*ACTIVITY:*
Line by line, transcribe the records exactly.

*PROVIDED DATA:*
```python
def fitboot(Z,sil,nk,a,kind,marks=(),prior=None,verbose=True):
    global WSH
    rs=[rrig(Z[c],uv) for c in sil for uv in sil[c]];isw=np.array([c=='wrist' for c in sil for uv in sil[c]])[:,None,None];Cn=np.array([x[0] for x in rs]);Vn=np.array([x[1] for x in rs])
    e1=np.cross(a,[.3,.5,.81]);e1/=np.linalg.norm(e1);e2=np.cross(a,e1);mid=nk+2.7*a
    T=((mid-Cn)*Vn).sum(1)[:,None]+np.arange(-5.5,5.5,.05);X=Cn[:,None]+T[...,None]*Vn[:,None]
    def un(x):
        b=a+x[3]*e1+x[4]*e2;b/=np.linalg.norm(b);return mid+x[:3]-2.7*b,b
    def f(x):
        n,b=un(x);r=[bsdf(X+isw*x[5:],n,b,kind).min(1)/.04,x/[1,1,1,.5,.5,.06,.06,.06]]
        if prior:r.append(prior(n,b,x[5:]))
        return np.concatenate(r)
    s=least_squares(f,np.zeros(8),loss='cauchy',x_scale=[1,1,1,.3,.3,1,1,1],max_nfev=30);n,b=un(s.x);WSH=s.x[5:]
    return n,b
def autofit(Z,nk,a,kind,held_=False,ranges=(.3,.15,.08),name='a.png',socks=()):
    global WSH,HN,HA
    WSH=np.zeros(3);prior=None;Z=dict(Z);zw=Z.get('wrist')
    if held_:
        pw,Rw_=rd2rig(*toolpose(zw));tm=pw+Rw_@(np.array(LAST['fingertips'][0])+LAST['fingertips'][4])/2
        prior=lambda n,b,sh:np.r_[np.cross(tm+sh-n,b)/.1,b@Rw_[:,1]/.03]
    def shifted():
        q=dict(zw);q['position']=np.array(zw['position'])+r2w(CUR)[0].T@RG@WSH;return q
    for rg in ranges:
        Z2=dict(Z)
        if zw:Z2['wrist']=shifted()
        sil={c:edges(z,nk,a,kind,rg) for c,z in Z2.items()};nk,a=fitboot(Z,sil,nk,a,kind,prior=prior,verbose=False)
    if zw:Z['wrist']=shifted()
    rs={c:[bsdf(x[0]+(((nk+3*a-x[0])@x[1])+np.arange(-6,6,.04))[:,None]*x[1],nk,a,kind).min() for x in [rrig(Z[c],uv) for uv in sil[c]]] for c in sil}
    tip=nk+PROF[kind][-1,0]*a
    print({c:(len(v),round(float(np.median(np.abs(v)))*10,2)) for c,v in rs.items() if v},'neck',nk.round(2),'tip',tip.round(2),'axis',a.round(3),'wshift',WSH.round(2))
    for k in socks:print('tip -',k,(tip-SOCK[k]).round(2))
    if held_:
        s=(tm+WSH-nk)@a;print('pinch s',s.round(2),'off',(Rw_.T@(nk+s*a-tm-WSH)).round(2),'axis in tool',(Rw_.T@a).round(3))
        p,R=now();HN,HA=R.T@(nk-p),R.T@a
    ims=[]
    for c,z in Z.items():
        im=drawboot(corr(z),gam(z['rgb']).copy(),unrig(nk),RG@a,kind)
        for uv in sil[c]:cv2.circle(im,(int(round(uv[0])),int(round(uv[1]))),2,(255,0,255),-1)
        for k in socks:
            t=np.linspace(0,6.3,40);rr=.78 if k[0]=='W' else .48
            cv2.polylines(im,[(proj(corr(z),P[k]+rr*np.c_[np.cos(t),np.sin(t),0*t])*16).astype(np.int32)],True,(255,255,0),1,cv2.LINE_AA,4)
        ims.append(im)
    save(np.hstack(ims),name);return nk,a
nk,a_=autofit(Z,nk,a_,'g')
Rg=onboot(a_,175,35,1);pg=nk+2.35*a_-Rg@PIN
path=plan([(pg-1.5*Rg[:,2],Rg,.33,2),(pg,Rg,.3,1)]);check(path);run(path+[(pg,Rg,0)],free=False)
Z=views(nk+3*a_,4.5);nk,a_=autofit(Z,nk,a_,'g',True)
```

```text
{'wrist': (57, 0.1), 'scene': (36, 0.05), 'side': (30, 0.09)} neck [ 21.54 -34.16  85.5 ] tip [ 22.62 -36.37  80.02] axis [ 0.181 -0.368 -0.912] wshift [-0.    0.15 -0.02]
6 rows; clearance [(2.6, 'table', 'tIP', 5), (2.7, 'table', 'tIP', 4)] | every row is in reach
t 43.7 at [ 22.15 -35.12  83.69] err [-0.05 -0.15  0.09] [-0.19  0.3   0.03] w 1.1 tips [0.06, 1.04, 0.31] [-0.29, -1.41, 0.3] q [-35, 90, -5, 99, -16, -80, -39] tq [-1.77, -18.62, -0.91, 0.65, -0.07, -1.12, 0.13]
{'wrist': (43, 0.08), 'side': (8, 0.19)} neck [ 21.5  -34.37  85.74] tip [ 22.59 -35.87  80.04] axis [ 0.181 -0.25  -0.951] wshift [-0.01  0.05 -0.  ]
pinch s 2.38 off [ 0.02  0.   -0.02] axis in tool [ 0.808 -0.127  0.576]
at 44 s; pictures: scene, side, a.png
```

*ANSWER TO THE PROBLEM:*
```python
def fitboot(Z,sil,nk,a,kind,marks=(),prior=None,verbose=True):
    global WSH
    rs=[rrig(Z[c],uv) for c in sil for uv in sil[c]];isw=np.array([c=='wrist' for c in sil for uv in sil[c]])[:,None,None];Cn=np.array([x[0] for x in rs]);Vn=np.array([x[1] for x in rs])
    e1=np.cross(a,[.3,.5,.81]);e1/=np.linalg.norm(e1);e2=np.cross(a,e1);mid=nk+2.7*a
    T=((mid-Cn)*Vn).sum(1)[:,None]+np.arange(-5.5,5.5,.05);X=Cn[:,None]+T[...,None]*Vn[:,None]
    def un(x):
        b=a+x[3]*e1+x[4]*e2;b/=np.linalg.norm(b);return mid+x[:3]-2.7*b,b
    def f(x):
        n,b=un(x);r=[bsdf(X+isw*x[5:],n,b,kind).min(1)/.04,x/[1,1,1,.5,.5,.06,.06,.06]]
        if prior:r.append(prior(n,b,x[5:]))
        return np.concatenate(r)
    s=least_squares(f,np.zeros(8),loss='cauchy',x_scale=[1,1,1,.3,.3,1,1,1],max_nfev=30);n,b=un(s.x);WSH=s.x[5:]
    return n,b
def autofit(Z,nk,a,kind,held_=False,ranges=(.3,.15,.08),name='a.png',socks=()):
    global WSH,HN,HA
    WSH=np.zeros(3);prior=None;Z=dict(Z);zw=Z.get('wrist')
    if held_:
        pw,Rw_=rd2rig(*toolpose(zw));tm=pw+Rw_@(np.array(LAST['fingertips'][0])+LAST['fingertips'][4])/2
        prior=lambda n,b,sh:np.r_[np.cross(tm+sh-n,b)/.1,b@Rw_[:,1]/.03]
    def shifted():
        q=dict(zw);q['position']=np.array(zw['position'])+r2w(CUR)[0].T@RG@WSH;return q
    for rg in ranges:
        Z2=dict(Z)
        if zw:Z2['wrist']=shifted()
        sil={c:edges(z,nk,a,kind,rg) for c,z in Z2.items()};nk,a=fitboot(Z,sil,nk,a,kind,prior=prior,verbose=False)
    if zw:Z['wrist']=shifted()
    rs={c:[bsdf(x[0]+(((nk+3*a-x[0])@x[1])+np.arange(-6,6,.04))[:,None]*x[1],nk,a,kind).min() for x in [rrig(Z[c],uv) for uv in sil[c]]] for c in sil}
    tip=nk+PROF[kind][-1,0]*a
    print({c:(len(v),round(float(np.median(np.abs(v)))*10,2)) for c,v in rs.items() if v},'neck',nk.round(2),'tip',tip.round(2),'axis',a.round(3),'wshift',WSH.round(2))
    for k in socks:print('tip -',k,(tip-SOCK[k]).round(2))
    if held_:
        s=(tm+WSH-nk)@a;print('pinch s',s.round(2),'off',(Rw_.T@(nk+s*a-tm-WSH)).round(2),'axis in tool',(Rw_.T@a).round(3))
        p,R=now();HN,HA=R.T@(nk-p),R.T@a
    ims=[]
    for c,z in Z.items():
        im=drawboot(corr(z),gam(z['rgb']).copy(),unrig(nk),RG@a,kind)
        for uv in sil[c]:cv2.circle(im,(int(round(uv[0])),int(round(uv[1]))),2,(255,0,255),-1)
        for k in socks:
            t=np.linspace(0,6.3,40);rr=.78 if k[0]=='W' else .48
            cv2.polylines(im,[(proj(corr(z),P[k]+rr*np.c_[np.cos(t),np.sin(t),0*t])*16).astype(np.int32)],True,(255,255,0),1,cv2.LINE_AA,4)
        ims.append(im)
    save(np.hstack(ims),name);return nk,a
nk,a_=autofit(Z,nk,a_,'g')
Rg=onboot(a_,175,35,1);pg=nk+2.35*a_-Rg@PIN
path=plan([(pg-1.5*Rg[:,2],Rg,.33,2),(pg,Rg,.3,1)]);check(path);run(path+[(pg,Rg,0)],free=False)
Z=views(nk+3*a_,4.5);nk,a_=autofit(Z,nk,a_,'g',True)
```

```text
{'wrist': (57, 0.1), 'scene': (36, 0.05), 'side': (30, 0.09)} neck [ 21.54 -34.16  85.5 ] tip [ 22.62 -36.37  80.02] axis [ 0.181 -0.368 -0.912] wshift [-0.    0.15 -0.02]
6 rows; clearance [(2.6, 'table', 'tIP', 5), (2.7, 'table', 'tIP', 4)] | every row is in reach
t 43.7 at [ 22.15 -35.12  83.69] err [-0.05 -0.15  0.09] [-0.19  0.3   0.03] w 1.1 tips [0.06, 1.04, 0.31] [-0.29, -1.41, 0.3] q [-35, 90, -5, 99, -16, -80, -39] tq [-1.77, -18.62, -0.91, 0.65, -0.07, -1.12, 0.13]
{'wrist': (43, 0.08), 'side': (8, 0.19)} neck [ 21.5  -34.37  85.74] tip [ 22.59 -35.87  80.04] axis [ 0.181 -0.25  -0.951] wshift [-0.01  0.05 -0.  ]
pinch s 2.38 off [ 0.02  0.   -0.02] axis in tool [ 0.808 -0.127  0.576]
at 44 s; pictures: scene, side, a.png
```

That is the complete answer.